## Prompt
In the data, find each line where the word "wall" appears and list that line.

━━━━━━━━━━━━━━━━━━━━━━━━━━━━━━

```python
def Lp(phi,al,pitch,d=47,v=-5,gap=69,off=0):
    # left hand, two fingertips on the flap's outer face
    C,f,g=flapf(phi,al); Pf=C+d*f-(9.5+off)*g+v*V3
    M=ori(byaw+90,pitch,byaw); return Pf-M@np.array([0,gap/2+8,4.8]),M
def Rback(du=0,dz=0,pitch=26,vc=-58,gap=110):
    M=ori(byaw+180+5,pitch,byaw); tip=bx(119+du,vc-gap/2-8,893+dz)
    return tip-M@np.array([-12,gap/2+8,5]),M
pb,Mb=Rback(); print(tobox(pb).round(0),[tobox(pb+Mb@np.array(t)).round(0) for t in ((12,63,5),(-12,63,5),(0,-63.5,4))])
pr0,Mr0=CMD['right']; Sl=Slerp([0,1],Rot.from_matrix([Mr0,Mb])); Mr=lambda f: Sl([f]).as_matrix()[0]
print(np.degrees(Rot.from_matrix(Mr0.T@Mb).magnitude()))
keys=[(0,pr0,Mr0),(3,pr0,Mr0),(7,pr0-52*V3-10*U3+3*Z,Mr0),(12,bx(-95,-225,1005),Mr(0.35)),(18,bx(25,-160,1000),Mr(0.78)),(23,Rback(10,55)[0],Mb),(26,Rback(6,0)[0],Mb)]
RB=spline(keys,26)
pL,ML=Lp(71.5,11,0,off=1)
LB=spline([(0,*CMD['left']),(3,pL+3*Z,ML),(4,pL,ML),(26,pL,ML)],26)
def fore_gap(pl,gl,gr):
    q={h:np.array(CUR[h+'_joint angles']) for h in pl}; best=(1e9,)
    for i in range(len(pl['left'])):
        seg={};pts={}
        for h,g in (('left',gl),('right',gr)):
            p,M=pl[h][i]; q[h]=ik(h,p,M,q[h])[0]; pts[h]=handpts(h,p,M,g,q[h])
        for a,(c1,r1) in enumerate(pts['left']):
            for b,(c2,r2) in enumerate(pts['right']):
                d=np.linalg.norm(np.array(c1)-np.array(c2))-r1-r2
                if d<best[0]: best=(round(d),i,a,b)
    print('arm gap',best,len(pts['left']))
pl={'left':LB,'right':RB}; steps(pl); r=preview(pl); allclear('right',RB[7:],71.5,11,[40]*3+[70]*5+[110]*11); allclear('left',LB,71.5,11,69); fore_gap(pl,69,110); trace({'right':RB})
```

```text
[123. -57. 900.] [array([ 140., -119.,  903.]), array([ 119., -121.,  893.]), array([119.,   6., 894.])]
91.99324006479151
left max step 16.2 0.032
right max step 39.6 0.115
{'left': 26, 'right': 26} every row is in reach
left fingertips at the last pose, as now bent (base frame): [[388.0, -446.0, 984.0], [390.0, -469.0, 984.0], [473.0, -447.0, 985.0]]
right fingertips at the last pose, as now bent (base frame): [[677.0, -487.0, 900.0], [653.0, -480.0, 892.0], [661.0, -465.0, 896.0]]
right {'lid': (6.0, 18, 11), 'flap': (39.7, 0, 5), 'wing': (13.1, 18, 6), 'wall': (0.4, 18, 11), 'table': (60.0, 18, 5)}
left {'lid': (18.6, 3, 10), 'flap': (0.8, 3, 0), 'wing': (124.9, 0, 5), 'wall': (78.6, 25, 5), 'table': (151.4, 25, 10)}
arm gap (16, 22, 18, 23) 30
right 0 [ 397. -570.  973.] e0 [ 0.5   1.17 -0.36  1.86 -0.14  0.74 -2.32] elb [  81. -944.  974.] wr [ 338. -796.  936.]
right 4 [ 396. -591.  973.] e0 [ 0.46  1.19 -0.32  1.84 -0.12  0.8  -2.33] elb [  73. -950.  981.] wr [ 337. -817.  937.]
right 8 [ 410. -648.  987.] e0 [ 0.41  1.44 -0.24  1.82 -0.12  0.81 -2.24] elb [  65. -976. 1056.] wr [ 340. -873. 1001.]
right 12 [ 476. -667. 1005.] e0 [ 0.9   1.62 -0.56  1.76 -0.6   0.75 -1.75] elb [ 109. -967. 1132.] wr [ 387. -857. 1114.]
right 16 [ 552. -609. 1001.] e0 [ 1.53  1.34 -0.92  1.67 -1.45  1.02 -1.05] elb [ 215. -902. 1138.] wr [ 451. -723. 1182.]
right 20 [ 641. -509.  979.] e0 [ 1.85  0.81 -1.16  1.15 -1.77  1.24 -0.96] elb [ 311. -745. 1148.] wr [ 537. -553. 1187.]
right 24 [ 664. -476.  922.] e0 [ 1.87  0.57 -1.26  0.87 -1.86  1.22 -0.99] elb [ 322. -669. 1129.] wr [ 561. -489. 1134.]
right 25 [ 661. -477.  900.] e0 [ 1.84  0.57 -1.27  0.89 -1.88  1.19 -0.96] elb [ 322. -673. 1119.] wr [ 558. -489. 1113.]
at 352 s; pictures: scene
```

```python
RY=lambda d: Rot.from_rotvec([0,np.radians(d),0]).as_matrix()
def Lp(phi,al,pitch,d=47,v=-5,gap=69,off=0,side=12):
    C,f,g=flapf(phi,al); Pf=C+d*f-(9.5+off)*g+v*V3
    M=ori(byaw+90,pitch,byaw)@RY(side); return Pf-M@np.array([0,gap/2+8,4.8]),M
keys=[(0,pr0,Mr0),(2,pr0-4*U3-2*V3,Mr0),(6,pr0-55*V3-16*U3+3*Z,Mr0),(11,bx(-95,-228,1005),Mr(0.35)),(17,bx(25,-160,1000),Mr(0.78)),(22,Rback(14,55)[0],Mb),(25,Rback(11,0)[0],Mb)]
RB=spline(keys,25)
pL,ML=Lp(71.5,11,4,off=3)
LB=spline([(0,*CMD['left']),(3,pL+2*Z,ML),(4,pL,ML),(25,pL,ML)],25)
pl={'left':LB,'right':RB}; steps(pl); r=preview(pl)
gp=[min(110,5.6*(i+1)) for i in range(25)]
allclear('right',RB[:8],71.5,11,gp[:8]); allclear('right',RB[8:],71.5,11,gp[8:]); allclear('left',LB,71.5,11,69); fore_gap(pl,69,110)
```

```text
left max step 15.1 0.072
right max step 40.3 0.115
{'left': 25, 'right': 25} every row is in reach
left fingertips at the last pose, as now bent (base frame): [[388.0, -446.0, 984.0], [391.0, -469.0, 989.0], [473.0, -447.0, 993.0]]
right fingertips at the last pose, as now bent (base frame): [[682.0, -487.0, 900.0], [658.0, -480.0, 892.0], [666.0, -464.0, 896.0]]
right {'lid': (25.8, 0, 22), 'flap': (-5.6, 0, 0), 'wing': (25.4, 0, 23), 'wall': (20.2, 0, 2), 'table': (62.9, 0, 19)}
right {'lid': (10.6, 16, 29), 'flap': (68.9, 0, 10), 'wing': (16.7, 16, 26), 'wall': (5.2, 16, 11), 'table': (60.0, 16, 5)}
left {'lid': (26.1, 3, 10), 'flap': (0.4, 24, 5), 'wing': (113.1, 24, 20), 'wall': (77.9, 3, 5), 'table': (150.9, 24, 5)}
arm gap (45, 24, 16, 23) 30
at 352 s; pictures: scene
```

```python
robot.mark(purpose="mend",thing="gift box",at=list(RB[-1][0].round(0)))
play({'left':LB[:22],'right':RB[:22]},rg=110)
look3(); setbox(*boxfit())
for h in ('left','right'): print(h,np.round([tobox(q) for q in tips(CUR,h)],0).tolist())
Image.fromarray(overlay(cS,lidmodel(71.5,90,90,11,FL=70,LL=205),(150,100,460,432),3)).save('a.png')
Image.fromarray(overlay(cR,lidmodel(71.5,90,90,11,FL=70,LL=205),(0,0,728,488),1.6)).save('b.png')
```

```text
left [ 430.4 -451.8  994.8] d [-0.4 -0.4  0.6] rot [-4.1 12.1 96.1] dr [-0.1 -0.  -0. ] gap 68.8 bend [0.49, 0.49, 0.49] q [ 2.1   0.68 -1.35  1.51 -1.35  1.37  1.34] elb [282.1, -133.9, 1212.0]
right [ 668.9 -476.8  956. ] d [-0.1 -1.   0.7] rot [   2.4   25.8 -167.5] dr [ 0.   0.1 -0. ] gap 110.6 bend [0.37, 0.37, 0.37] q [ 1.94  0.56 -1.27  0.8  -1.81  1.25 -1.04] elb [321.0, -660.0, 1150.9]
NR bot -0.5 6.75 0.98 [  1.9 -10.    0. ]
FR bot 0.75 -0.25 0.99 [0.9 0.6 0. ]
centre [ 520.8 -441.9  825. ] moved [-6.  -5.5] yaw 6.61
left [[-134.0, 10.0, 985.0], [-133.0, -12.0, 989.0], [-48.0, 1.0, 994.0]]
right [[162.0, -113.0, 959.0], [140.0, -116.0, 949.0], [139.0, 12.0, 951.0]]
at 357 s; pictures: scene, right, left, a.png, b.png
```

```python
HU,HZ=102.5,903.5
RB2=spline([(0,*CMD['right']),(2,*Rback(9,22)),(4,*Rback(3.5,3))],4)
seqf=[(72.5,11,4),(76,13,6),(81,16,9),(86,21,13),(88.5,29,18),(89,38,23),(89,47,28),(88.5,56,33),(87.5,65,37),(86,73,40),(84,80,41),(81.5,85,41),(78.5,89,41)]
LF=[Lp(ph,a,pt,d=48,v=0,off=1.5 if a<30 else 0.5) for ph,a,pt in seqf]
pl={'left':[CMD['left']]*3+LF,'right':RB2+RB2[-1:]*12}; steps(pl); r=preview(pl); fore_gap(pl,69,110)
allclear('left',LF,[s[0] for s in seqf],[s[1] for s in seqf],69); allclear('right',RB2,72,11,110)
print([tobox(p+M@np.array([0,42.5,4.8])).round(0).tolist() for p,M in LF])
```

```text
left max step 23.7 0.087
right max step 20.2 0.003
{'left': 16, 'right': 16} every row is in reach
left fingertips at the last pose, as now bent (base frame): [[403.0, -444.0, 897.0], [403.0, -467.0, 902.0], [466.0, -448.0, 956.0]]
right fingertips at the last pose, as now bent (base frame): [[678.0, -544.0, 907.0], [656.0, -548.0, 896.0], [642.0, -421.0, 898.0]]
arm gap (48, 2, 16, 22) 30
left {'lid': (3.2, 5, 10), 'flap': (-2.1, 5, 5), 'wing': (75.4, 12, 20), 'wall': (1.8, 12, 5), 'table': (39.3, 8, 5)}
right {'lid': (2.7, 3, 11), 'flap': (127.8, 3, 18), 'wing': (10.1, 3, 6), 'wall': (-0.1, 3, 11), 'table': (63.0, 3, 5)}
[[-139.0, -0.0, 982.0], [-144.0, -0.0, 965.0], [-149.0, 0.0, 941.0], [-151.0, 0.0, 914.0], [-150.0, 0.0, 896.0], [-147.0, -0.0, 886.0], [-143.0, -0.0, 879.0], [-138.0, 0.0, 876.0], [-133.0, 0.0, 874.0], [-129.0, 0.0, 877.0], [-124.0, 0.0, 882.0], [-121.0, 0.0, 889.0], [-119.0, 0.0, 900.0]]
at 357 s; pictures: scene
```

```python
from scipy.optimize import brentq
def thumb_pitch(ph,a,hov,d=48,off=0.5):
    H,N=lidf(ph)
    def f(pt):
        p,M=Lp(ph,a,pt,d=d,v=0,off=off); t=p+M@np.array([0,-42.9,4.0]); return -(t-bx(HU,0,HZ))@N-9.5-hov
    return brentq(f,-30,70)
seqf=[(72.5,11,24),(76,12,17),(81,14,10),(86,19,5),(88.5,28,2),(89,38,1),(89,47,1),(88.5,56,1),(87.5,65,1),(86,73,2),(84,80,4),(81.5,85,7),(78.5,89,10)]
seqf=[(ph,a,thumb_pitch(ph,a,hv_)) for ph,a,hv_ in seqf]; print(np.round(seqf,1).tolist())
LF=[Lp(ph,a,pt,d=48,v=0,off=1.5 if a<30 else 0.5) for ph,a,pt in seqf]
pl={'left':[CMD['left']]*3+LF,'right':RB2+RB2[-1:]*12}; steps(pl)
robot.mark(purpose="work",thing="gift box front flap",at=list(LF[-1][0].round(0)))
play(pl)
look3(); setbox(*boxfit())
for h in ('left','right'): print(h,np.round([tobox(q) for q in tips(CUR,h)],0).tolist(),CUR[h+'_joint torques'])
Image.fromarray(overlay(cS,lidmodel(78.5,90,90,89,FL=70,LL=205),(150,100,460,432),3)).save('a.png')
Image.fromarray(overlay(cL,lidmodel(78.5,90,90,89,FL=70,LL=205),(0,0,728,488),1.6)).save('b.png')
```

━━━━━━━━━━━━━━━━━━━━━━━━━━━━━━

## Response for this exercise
right {'lid': (6.0, 18, 11), 'flap': (39.7, 0, 5), 'wing': (13.1, 18, 6), 'wall': (0.4, 18, 11), 'table': (60.0, 18, 5)}
left {'lid': (18.6, 3, 10), 'flap': (0.8, 3, 0), 'wing': (124.9, 0, 5), 'wall': (78.6, 25, 5), 'table': (151.4, 25, 10)}
right {'lid': (25.8, 0, 22), 'flap': (-5.6, 0, 0), 'wing': (25.4, 0, 23), 'wall': (20.2, 0, 2), 'table': (62.9, 0, 19)}
right {'lid': (10.6, 16, 29), 'flap': (68.9, 0, 10), 'wing': (16.7, 16, 26), 'wall': (5.2, 16, 11), 'table': (60.0, 16, 5)}
left {'lid': (26.1, 3, 10), 'flap': (0.4, 24, 5), 'wing': (113.1, 24, 20), 'wall': (77.9, 3, 5), 'table': (150.9, 24, 5)}
left {'lid': (3.2, 5, 10), 'flap': (-2.1, 5, 5), 'wing': (75.4, 12, 20), 'wall': (1.8, 12, 5), 'table': (39.3, 8, 5)}
right {'lid': (2.7, 3, 11), 'flap': (127.8, 3, 18), 'wing': (10.1, 3, 6), 'wall': (-0.1, 3, 11), 'table': (63.0, 3, 5)}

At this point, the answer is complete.